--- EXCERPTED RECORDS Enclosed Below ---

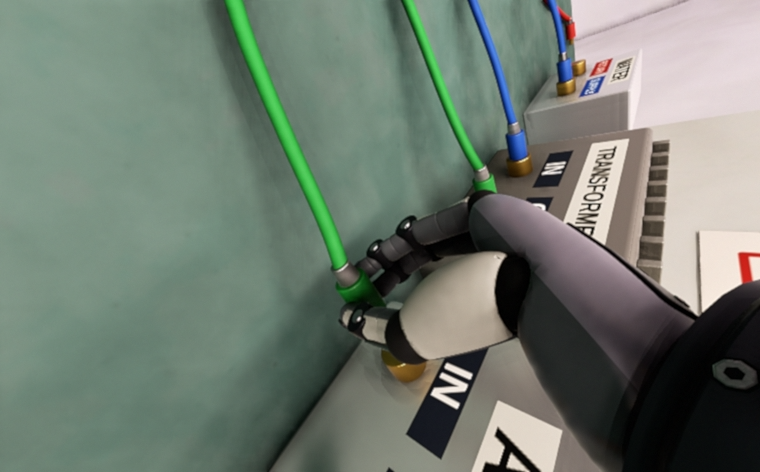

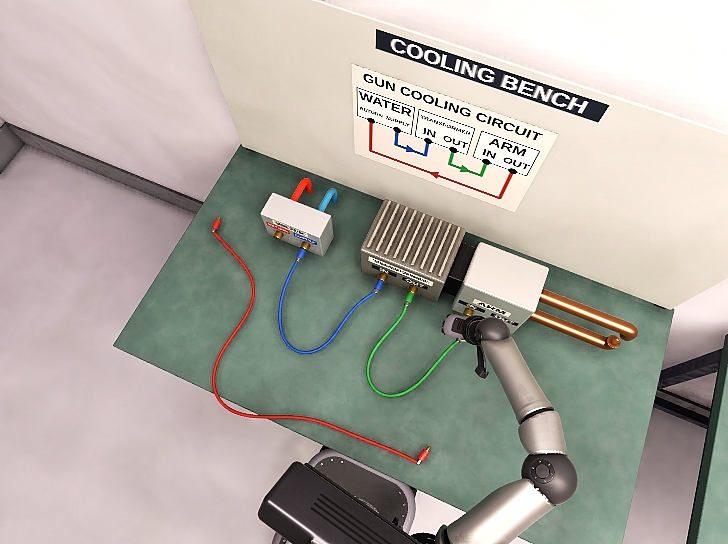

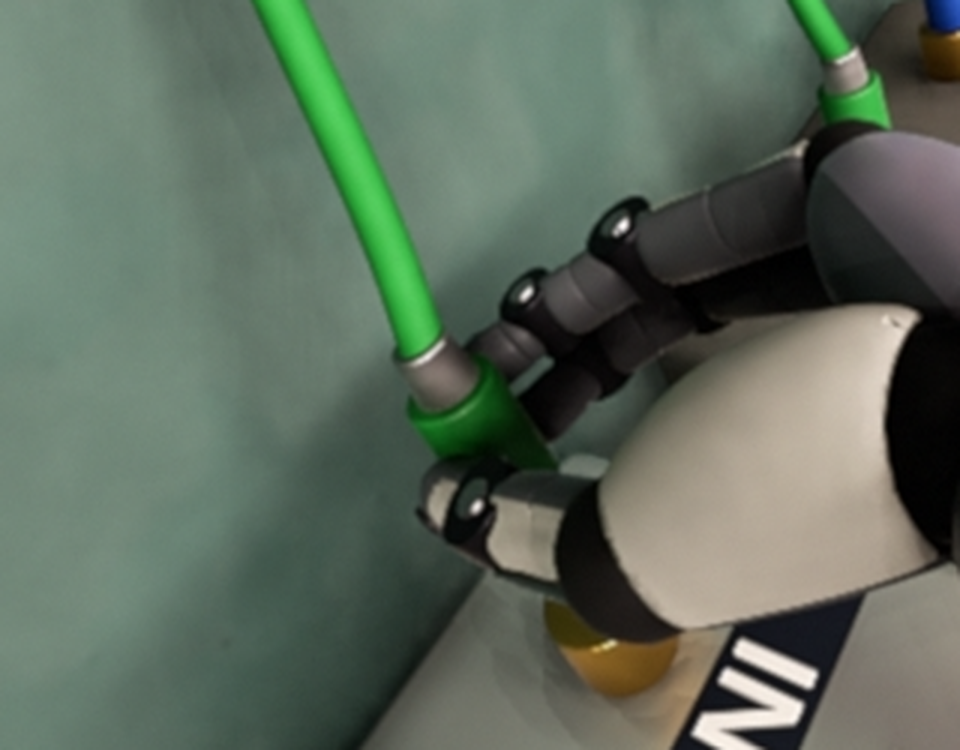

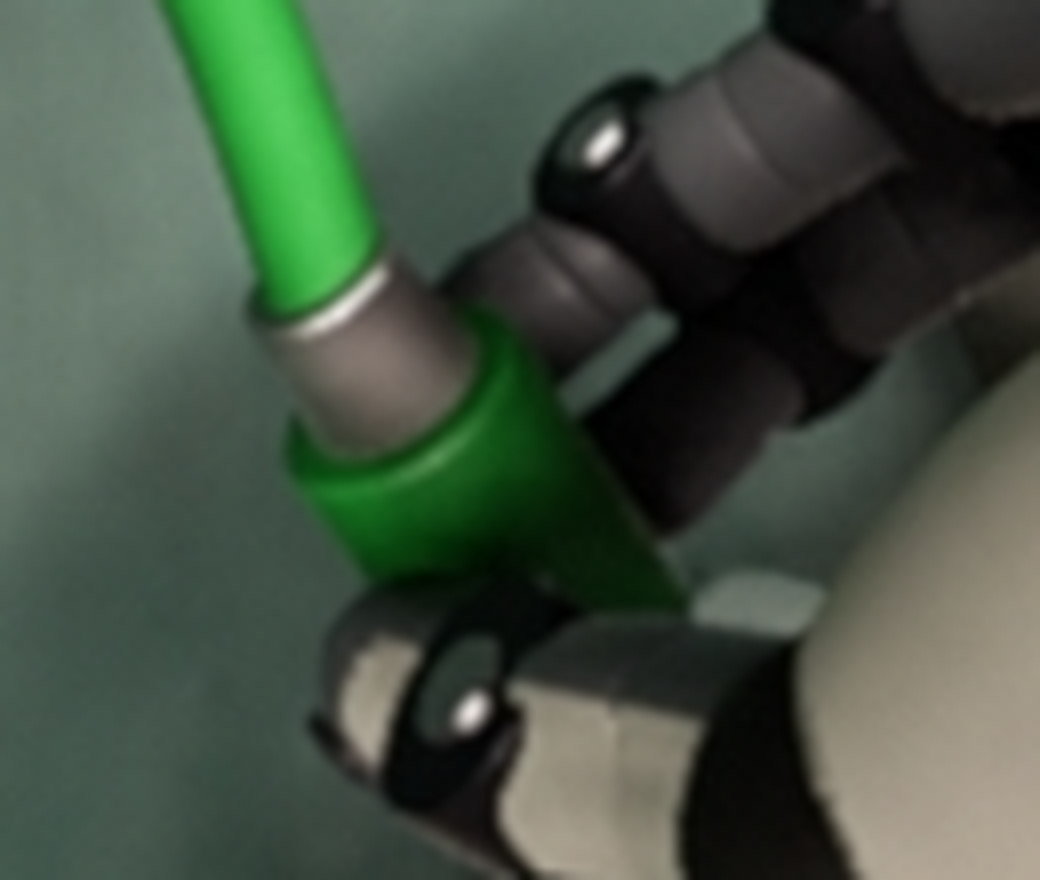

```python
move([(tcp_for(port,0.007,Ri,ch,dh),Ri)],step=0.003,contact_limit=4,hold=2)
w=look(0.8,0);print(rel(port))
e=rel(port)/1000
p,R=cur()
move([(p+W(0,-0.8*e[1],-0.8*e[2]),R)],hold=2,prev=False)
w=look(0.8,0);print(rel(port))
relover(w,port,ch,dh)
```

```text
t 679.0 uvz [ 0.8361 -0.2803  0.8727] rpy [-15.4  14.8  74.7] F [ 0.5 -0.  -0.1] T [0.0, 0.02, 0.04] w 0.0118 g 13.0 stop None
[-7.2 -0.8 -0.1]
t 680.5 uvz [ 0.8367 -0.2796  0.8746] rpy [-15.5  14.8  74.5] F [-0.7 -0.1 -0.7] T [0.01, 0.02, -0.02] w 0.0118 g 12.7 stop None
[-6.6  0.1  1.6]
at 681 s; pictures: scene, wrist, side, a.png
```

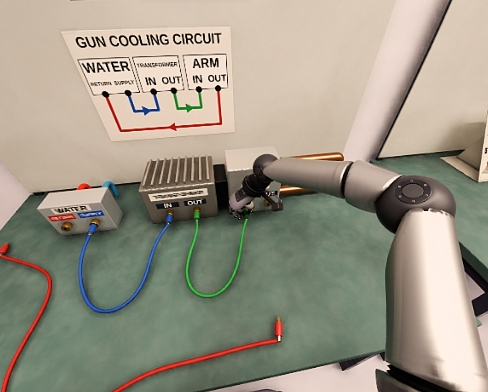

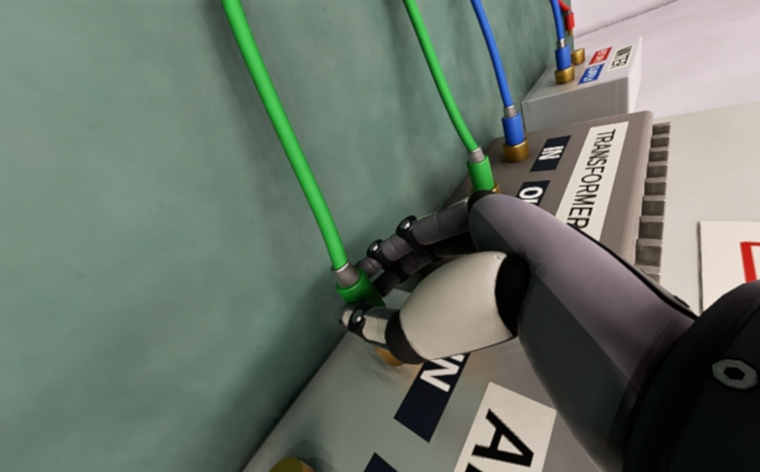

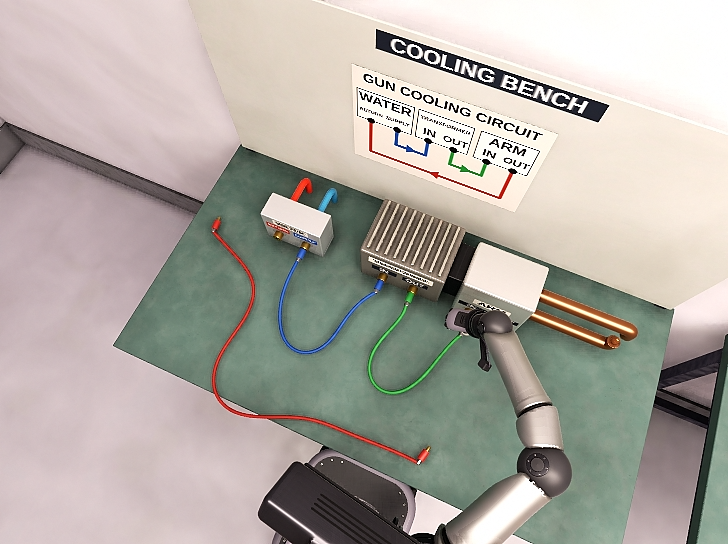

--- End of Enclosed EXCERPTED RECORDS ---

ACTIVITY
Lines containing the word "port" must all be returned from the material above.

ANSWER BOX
move([(tcp_for(port,0.007,Ri,ch,dh),Ri)],step=0.003,contact_limit=4,hold=2)
w=look(0.8,0);print(rel(port))
e=rel(port)/1000
w=look(0.8,0);print(rel(port))
relover(w,port,ch,dh)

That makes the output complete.